The Ginna response to the NRC bulletin 2003-02, issued on August 21, 2003, is contained in RG&E letter dated September 19, 2003. The 60 day post-inspection response to Bulletin 2003-02 is provided in RG&E letter dated December 9, 2003. NRC review and acceptance of the Bulletin 2003-02 is documented in NRC letter of November 8, 2004.

108

Attachment 3 Response November 3 Request for Additional Information NON-PROPRIETARY In the September 19, 2003 letter, Ginna committed to perform bare metal visual inspections of the lower Reactor Vessel Head penetrations beginning with the 2003 RFO. These inspections would continue each outage until revisions to the ASME code or industry recommendations justified a change to examination frequency.

The NRC letter February 20, 2004 issued the first revised order EA-0-009, establishing inspection requirements for reactor pressure vessel heads. Ginna evaluated the requirements contained within Section IV of the revised order and determined that it would comply as specified. In the March 8 2004 response, Ginna summarized the list of regulatory commitments. Ginna would calculate the susceptibility of the vessel head, perform visual inspections of the head (first inspection completed during the 2005 RFO), and perform visual inspections each RFO to identify potential boric acid leaks from pressure-retaining components above the vessel head.

Details of the results of the of examinations performed on the upper and lower reactor vessel heads are documented in a June 10, 2005 letter to the NRC from Mary G. Korsnick, entitled "Response to First Revised Order EA-03-009 and Bulletin 2003-02". It was concluded that both heads and penetrations had maintained their integrity and that subsequent inspections would continue in accordance with the above bulletin and revised order commitments. Also, a follow-up VT-1 examination at the upper head penetration 27 area would be conducted in 2006.

Commitments for the Ginna License Renewal effort associated with Reactor Vessel Lower Head penetrations are documented in the Safety Evaluation Report, related to the license renewal of R.E. Ginna Nuclear Power Plant, NUREG-1786.

These commitments were to:

1) continue inspection of thimble tubes for wear
2) initiate inspection of thimble tubes for stress corrosion cracking beginning in 2009 and
3) perform VT-I quality inspections at the SS fillet welds and BMI nozzle to safe end welds. (this commitment was modified to a combination of VT-I and VT-3 examination per an April 8, 2005 response).

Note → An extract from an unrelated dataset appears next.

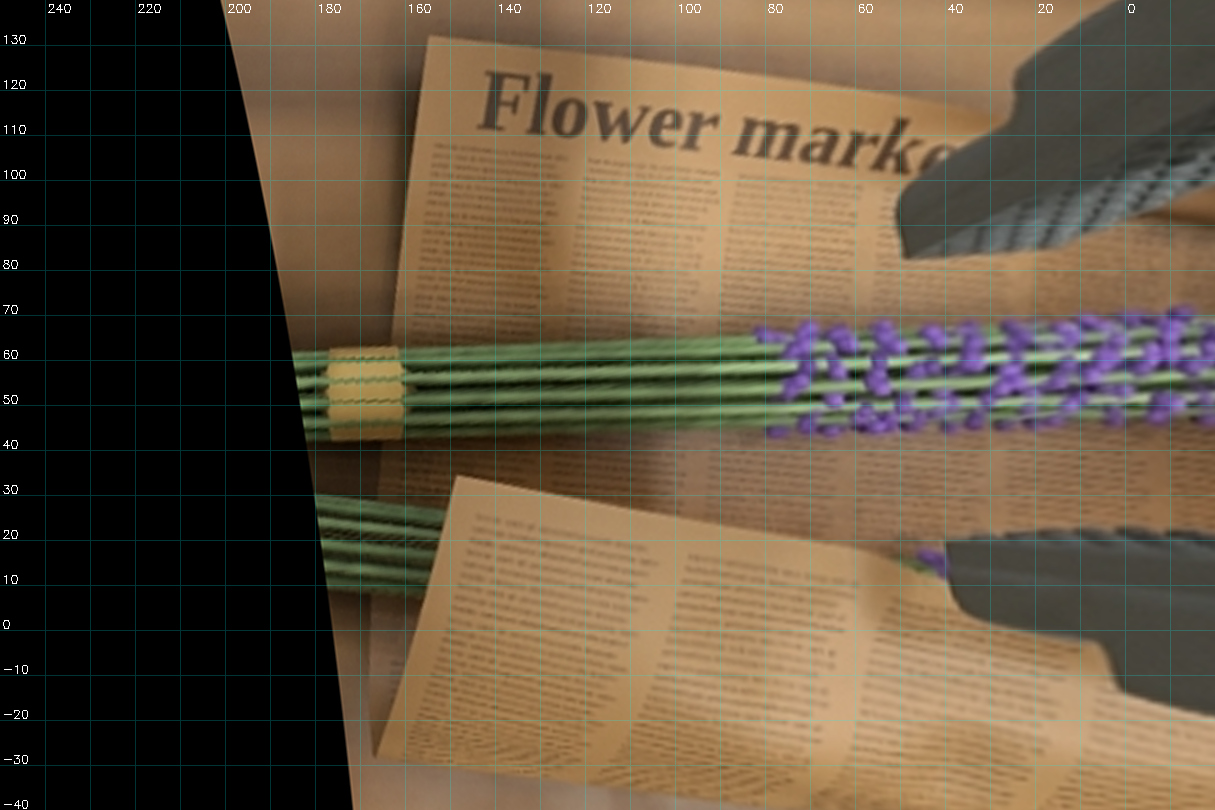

Going forward, Ginna station continues to actively participate in the EPRI Alloy 600 Issues Task Group (ITG) through representation at most Alloy 600 MRP ITG meetings. Ginna is also following current developments associated with the NEI 03-08 Initiative and is currently reviewing programs in order to align with the NEI-03-08 initiative. The NEI 03-08 initiative goal is to take a proactive approach in identifying and minimizing material degradation issues in advance of actual degradation mechanism presenting themselves in the field.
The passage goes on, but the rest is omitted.